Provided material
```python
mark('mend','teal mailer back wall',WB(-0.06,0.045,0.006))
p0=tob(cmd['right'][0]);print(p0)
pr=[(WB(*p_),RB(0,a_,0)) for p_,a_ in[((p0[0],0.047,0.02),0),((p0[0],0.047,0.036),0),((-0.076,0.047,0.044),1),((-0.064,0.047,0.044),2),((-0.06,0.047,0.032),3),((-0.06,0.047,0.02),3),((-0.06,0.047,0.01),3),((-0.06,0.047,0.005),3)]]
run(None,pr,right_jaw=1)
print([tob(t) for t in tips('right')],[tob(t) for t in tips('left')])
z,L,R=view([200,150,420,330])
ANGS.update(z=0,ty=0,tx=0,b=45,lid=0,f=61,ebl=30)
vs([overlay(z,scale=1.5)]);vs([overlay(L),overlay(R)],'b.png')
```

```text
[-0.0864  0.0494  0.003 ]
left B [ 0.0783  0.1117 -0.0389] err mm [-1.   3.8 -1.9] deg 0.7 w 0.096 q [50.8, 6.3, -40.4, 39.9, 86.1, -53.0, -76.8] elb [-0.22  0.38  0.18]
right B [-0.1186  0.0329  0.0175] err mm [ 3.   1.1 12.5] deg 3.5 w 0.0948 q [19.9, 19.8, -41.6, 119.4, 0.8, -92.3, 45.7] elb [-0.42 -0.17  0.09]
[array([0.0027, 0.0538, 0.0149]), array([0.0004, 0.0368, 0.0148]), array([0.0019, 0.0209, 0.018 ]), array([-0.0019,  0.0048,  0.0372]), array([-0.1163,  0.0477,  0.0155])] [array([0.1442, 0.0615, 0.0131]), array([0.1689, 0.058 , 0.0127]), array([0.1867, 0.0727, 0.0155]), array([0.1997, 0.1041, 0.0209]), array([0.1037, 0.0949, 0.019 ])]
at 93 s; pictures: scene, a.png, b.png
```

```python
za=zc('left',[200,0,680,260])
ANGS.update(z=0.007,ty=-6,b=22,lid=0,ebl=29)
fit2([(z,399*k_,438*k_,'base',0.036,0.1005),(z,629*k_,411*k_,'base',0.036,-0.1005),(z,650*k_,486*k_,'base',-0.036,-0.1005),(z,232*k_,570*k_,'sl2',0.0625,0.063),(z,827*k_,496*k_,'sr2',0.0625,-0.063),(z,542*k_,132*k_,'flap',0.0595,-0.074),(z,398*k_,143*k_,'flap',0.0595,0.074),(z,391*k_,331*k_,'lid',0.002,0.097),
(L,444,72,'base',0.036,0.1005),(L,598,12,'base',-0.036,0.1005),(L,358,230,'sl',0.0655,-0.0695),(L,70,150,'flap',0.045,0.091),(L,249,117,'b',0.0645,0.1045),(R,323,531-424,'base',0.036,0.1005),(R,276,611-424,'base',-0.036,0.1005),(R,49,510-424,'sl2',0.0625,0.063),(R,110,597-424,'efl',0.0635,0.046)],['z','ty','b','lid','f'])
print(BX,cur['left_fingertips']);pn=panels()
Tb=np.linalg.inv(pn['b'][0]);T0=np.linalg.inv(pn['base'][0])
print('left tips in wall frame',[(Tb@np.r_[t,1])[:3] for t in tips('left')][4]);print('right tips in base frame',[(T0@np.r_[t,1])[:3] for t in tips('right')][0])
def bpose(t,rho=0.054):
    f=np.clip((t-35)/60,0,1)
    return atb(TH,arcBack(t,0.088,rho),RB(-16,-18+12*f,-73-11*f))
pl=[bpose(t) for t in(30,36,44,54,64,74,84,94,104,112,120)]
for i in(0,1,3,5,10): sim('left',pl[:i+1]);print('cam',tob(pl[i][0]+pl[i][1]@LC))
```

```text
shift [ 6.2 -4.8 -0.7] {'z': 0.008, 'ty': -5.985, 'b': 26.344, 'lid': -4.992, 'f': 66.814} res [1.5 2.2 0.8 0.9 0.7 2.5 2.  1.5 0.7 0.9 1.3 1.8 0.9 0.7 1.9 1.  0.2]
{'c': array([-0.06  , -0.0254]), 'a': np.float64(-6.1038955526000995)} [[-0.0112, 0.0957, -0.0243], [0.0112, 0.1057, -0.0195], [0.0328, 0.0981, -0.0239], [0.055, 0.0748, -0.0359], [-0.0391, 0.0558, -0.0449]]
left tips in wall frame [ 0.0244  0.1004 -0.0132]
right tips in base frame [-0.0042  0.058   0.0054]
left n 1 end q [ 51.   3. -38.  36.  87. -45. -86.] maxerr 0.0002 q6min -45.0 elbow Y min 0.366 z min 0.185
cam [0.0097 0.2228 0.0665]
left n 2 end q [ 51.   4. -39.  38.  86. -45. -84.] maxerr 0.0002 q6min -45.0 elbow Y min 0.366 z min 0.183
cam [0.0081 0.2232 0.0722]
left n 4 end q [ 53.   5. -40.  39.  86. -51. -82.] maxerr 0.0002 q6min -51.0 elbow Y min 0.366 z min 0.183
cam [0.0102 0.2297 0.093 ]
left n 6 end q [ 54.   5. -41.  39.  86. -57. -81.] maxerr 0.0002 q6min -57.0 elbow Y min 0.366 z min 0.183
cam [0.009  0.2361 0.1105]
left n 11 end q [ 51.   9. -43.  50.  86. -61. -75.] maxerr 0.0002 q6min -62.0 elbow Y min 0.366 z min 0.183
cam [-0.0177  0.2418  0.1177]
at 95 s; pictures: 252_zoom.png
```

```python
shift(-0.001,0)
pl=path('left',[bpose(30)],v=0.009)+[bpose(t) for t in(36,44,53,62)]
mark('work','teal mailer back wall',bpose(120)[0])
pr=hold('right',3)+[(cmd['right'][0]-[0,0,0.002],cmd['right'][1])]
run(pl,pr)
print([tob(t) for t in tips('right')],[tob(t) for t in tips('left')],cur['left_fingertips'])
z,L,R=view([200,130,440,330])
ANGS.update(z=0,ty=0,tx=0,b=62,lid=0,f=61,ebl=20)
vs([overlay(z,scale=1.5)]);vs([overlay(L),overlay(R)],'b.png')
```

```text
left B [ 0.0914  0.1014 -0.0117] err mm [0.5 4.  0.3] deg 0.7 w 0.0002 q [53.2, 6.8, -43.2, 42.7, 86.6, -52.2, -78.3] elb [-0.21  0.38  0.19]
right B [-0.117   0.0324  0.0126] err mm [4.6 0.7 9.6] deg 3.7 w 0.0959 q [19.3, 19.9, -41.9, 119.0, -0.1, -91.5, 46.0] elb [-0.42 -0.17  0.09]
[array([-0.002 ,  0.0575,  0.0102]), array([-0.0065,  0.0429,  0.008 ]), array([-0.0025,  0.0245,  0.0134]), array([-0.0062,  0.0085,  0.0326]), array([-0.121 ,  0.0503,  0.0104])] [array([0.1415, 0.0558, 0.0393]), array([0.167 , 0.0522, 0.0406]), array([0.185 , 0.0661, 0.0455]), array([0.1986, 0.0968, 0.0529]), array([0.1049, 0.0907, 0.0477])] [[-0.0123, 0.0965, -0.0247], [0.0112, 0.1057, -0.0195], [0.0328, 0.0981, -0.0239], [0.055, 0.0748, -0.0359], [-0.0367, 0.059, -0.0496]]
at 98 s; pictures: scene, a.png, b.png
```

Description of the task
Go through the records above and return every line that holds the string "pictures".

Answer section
at 93 s; pictures: scene, a.png, b.png
at 95 s; pictures: 252_zoom.png
at 98 s; pictures: scene, a.png, b.png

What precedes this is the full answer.